Aaraus Balaj ballert Lausanne weg
91. Minute: Lausanne-Stürmer Andi Zeqiri steigt nach einem Corner am höchsten und köpfelt zum 4:5 aus Sicht der Gäste ein. Der FC Aarau wird doch nicht?
Nein! Kurz darauf pfeift Schiedsrichter Luca Cibelli das Spiel ab. Und was für ein Spiel! Nach 47 Minuten erzielt Lausanne das 3:1, die Partie scheint zugunsten des Tabellenführers entschieden. Doch dann zeigt sich im Brügglifeld wieder einmal die Unberechenbarkeit des Fussballs! Innert vier Minuten gleicht das Heimteam aus, schüttelt alle Probleme dieser zähen Saison ab und liegt nach 82 Minuten 5:3 vorne.
Der Wahnsinn hat einen
Namen: Liridon Balaj. Vor dem Spiel nur Insidern ein Begriff, schiesst sich der 20-jährige Kosovare gegen Lausanne in den Fokus. Drei Tore gegen die
beste Abwehr der Liga, gegen den Tabellenführer, der nun nur noch fünf Punkte vor Verfolger GC liegt. Wird Giorgio Contini schon in den nächsten Tagen als Trainer abgesetzt?
Doch zurück zu Balaj: Im Sommer 2019 macht dieser im Testspiel gegen den FC Baden mit seinen Dribblings erstmals auf sich aufmerksam. Technisch eine Augenweide, aber viel zu ballverliebt – dies die ersten Eindrücke. Doch Trainer Patrick Rahmen und Sportchef Sandro Burki glauben an Balajs Potenzial zum neuen Spektakelspieler, und geben ihm einen Vertrag bis 2021.
Bis zur Corona-Pause kämpft Balaj um den Anschluss, seit dem Wiederbeginn der Meisterschaft dreht er auf: Bereits vergangene Woche beim 3:1-Sieg in Chiasso ist er der auffälligste Aarauer, bei der 2:5-Pleite gegen Winterthur Anfang dieser Woche geht einzig von ihm Gefahr aus.
Und dann dieser Galaauftritt gegen Lausanne: 25 Minuten sind gespielt, langsam findet Aarau aus der anfänglichen Lethargie, als Balaj 30 Meter vor dem Tor angespielt wird, zum Sprint ansetzt und mit einem satten Schuss aus 18 Metern zum 1:1 trifft. Ab diesem Moment ist er der auffälligste Spieler auf dem Platz, ist sogar im eigenen Strafraum anzutreffen, wo er in der 40. Minute in extremis vor dem einschussbereiten Dominguez rettet. Gegen den Doppel-Bock der Aarauer Mehidic und Ammeter, der zum 1:2 in der 44. Minute führt, kann auch Balaj nichts ausrichten.

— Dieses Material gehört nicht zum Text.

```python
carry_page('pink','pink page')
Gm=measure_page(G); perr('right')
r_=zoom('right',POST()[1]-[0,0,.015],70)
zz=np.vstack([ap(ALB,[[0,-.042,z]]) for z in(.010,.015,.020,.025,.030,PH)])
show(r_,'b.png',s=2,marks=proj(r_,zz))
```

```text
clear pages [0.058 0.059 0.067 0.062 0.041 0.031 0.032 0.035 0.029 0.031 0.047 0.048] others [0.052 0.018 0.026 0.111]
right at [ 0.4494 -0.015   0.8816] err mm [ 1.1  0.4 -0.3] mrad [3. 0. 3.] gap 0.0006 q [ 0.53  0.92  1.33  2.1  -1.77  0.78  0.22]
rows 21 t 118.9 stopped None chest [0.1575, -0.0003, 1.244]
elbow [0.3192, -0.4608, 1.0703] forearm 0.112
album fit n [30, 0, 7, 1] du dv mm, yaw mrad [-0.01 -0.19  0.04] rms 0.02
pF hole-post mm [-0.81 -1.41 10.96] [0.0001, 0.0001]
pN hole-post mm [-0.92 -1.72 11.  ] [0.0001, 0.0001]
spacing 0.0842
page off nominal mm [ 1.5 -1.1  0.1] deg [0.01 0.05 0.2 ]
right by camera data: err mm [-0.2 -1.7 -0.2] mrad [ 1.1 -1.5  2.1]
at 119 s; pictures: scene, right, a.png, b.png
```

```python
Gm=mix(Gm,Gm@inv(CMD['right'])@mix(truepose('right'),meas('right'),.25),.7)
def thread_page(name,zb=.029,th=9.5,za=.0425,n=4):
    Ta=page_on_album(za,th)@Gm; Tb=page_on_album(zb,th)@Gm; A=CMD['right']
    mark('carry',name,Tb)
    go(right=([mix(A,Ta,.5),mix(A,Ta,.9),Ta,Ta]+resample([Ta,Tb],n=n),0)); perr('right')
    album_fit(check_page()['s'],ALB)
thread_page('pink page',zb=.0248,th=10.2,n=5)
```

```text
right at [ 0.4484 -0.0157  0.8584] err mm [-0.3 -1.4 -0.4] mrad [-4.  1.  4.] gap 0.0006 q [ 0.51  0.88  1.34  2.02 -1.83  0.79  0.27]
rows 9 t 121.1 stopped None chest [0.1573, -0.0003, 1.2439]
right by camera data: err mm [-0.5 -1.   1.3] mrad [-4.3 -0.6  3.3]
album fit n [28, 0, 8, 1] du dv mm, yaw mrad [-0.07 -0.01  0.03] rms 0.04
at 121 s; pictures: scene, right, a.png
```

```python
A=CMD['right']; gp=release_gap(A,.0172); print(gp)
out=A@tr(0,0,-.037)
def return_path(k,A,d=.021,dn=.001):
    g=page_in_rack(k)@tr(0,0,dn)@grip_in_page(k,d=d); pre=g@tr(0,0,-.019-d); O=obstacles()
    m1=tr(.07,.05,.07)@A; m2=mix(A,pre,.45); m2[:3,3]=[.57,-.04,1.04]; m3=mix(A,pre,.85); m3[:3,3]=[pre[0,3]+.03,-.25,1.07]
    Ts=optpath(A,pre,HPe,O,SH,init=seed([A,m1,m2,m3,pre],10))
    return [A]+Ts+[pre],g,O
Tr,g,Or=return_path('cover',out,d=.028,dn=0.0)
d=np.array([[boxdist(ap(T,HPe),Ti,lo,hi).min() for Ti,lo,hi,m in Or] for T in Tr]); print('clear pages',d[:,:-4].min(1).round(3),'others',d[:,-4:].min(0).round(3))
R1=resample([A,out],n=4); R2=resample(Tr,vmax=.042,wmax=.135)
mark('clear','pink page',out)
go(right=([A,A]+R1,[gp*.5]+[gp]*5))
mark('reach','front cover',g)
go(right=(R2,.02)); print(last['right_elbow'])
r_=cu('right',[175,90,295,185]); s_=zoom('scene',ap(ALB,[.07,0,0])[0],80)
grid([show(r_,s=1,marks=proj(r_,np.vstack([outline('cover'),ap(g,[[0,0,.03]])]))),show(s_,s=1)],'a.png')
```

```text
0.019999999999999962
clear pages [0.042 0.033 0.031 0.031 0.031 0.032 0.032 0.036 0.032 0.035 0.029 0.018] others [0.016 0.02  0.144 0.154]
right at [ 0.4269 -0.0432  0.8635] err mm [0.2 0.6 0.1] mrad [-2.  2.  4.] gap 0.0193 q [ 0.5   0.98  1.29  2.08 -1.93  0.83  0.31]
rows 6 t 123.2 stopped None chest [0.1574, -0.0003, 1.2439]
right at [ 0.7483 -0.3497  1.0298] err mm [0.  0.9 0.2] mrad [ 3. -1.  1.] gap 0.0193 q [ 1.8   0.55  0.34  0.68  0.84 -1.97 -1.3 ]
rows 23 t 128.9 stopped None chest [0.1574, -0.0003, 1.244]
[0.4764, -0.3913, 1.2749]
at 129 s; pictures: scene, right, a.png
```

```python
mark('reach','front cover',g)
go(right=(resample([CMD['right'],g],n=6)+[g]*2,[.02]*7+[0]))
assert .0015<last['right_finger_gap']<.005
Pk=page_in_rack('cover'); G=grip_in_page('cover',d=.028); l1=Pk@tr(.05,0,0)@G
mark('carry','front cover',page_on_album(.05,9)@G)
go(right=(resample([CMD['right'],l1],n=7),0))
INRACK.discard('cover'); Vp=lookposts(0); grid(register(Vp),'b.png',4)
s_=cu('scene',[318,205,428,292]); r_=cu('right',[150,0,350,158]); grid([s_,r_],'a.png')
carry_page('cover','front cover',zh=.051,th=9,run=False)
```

Doch dann provoziert er mit einem seiner zahlreichen Abschlüsse den Corner, der zum 2:3 durch Zverotic führt. Die Aufholjagd ist lanciert! Wieder Corner für Aarau, der eingewechselte Alounga blockt den Ball für Balaj frei, der diesen in der 66. Minute aus sieben Metern ins Tor knallt.
Wenig später richtet sich der Fokus kurzzeitig auf Shkelzen Gashi: In der 76. Minute wird der Stürmer eingewechselt, das langersehnte Comeback des Rückkehrers ist Tatsache.
Die 750 Zuschauer im Brügglifeld stehen Kopf
Auch mit Gashi spielt der FC Aarau nun wie aus einem Guss: Angriff für Angriff rollt auf das Tor der verdutzten Gäste, das 4:3 ist eine Frage der Zeit. In der 80. Minute ist es soweit: Balaj fängt einen missglückten Befreiungsschlag ab, nimmt am Strafraum Mass und trifft überlegt ins Eck. Die 750 Zuschauer im Brügglifeld stehen Kopf! Mit dieser Aufholjagd haben sie nicht gerechnet! Und mit Balaj ist einer auf dem Weg zum neuen Publikumsliebling! Das 5:3 von Alounga nach herrlichem Zuspiel von Gashi (82. Minute) ist das Sahnehäubchen auf die beste Halbzeit des FC Aarau in dieser Saison.
«Ein Traum, mein erster Dreierpack als Profi», sagt der Matchwinner nach dem Schlusspfiff, der von den Teamkollegen geherzt wird und sein Glück kaum fassen kann. Balaj ist wie ein Spiegelbild für die Saison des FC Aarau: Überraschungen en masse!